Q1 was a mixed bag with respect to liquids production, but the average company in our dataset saw production decrease by just under 1%. 15 out of 34 companies reported increased liquids production in the first quarter compared to Q4 2023. Pine Cliff oversaw the largest proportional increase in liquids production, boosting output by just under 63%. Part of this increase was likely related to the company’s acquisition of Certus Oil & Gas Inc., which closed in December 2023; the company announced that the acquired production of 5,300 BOE/d was 49% liquids as of September 2023. Pieridae also boosted liquids production by 25.3%, which exceeded the company’s expectations in light of a mid-March outage at the Jumping Pound processing facility as well as the lingering impact of a production shut-in at the company’s Clearwater asset. Crescent Point (now Veren), of course, benefitted from the incorporation of assets it acquired from Hammerhead. The transaction, which closed in December 2023, saw Veren absorb all of Hammerhead’s production. For context, Hammerhead’s Q3 2023 corporate liquids production was just over 22,000 BBL/d.

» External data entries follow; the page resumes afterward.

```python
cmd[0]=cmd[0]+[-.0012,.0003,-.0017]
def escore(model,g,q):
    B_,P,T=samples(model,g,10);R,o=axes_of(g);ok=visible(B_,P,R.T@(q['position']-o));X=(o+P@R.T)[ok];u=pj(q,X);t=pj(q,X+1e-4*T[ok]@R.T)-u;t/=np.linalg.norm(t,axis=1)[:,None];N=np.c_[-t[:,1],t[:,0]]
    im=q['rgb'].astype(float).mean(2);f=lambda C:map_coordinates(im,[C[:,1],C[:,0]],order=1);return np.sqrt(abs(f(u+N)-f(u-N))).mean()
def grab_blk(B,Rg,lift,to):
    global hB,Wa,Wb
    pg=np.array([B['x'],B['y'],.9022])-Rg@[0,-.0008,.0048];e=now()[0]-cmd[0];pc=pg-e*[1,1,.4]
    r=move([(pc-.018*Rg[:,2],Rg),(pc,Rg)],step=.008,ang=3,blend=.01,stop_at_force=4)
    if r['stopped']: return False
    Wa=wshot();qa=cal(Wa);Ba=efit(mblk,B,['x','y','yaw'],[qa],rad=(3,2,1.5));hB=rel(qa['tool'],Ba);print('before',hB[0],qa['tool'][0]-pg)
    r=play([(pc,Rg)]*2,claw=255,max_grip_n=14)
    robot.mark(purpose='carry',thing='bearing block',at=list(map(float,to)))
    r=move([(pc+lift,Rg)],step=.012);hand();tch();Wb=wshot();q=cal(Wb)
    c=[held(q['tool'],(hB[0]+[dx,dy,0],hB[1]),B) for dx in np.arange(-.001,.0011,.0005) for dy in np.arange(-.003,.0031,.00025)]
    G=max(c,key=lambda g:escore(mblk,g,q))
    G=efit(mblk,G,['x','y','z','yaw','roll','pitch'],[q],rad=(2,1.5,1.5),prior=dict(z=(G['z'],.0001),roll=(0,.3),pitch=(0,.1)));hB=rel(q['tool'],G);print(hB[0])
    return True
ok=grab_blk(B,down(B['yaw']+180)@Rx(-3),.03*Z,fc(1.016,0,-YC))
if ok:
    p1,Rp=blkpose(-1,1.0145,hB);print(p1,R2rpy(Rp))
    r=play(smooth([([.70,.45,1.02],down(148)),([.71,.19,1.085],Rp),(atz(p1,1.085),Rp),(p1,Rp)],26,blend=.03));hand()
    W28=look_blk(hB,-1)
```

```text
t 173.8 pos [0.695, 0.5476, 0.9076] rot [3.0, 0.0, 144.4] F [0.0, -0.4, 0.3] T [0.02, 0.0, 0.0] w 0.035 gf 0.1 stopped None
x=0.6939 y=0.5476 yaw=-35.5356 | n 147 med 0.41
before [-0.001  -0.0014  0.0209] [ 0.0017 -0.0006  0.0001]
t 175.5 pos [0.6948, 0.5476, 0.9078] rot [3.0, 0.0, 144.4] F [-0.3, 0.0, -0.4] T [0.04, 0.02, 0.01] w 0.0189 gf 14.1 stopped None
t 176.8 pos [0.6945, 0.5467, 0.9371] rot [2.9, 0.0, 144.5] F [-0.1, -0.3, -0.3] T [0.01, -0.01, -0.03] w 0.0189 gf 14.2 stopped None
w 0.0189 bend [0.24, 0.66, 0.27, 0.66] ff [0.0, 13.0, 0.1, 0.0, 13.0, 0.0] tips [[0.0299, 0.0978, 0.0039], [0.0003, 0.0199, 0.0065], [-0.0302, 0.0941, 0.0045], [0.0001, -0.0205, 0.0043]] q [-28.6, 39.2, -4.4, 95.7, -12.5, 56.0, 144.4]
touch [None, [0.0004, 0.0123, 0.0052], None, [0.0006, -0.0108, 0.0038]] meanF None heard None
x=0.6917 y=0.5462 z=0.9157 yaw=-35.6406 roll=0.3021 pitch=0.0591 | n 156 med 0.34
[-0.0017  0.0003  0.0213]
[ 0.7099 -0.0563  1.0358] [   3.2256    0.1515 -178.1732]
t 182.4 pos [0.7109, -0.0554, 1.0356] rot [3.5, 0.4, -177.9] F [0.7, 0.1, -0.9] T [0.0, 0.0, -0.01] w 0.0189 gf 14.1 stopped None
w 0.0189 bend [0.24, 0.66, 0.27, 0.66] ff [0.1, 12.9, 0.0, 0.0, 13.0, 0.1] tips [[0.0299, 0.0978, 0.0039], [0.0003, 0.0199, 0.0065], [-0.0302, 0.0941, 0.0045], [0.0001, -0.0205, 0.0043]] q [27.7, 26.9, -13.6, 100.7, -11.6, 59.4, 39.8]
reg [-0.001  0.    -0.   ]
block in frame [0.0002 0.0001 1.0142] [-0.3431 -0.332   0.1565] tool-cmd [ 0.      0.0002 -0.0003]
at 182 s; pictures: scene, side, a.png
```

| Company | Q1 2024 (BBL/D) | Q4 2023 (BBL/d) | Absolute Difference (BBL/d) | Percentage Change (%) |
| Pine Cliff | 4,926 | 3,037 | 1,889 | 62.2 |
| Pieridae | 5,394 | 4,305 | 1,089 | 25.3 |
| Crescent Point (Veren) | 132,684 | 112,167 | 20,517 | 18.3 |
| Yangarra | 4,776 | 4,252 | 524 | 12.3 |
| Obsidian Energy | 22,610 | 20,641 | 1,969 | 9.5 |
| Petrus Resources | 3,086 | 2,825 | 261 | 9.2 |
| Tourmaline | 145,016 | 133,093 | 11,923 | 9.0 |
| Peyto | 17,145 | 16,175 | 970 | 6.0 |
| Spartan Delta | 12,301 | 11,636 | 665 | 5.7 |
| Kiwetinohk | 12,479 | 11,914 | 565 | 4.7 |
| Average | 94,750 | 95,448 | -698 | -0.7 |
Veren Production by Commodity, Q1 2022 – Q1 2024
Unlike liquids production, natural gas production increased ever so slightly in Q1 2024. With the average company in our dataset increasing production by 0.9%, overall gas output was largely consistent with last quarter. With that said, a few companies did stand out for having reported notable gas production increases. Veren, as discussed above, likely benefitted from the integration of gas-producing assets acquired from Hammerhead. Kiwetinohk increased its gas production by 17.9%, which was potentially driven by a productive 3-well Duvernay pad that was brought on stream in the first quarter. Check out this 3-well pad on Petro Ninja here. Tourmaline, which completed its acquisition of Bonavista in November 2023, likely benefitted from the continued integration of Bonavista’s producing gas assets; the company brought 70 UWIs on stream in Q1 2024 compared to 86 in Q1 2023, suggesting that increased drilling wasn’t the root cause of the production boost.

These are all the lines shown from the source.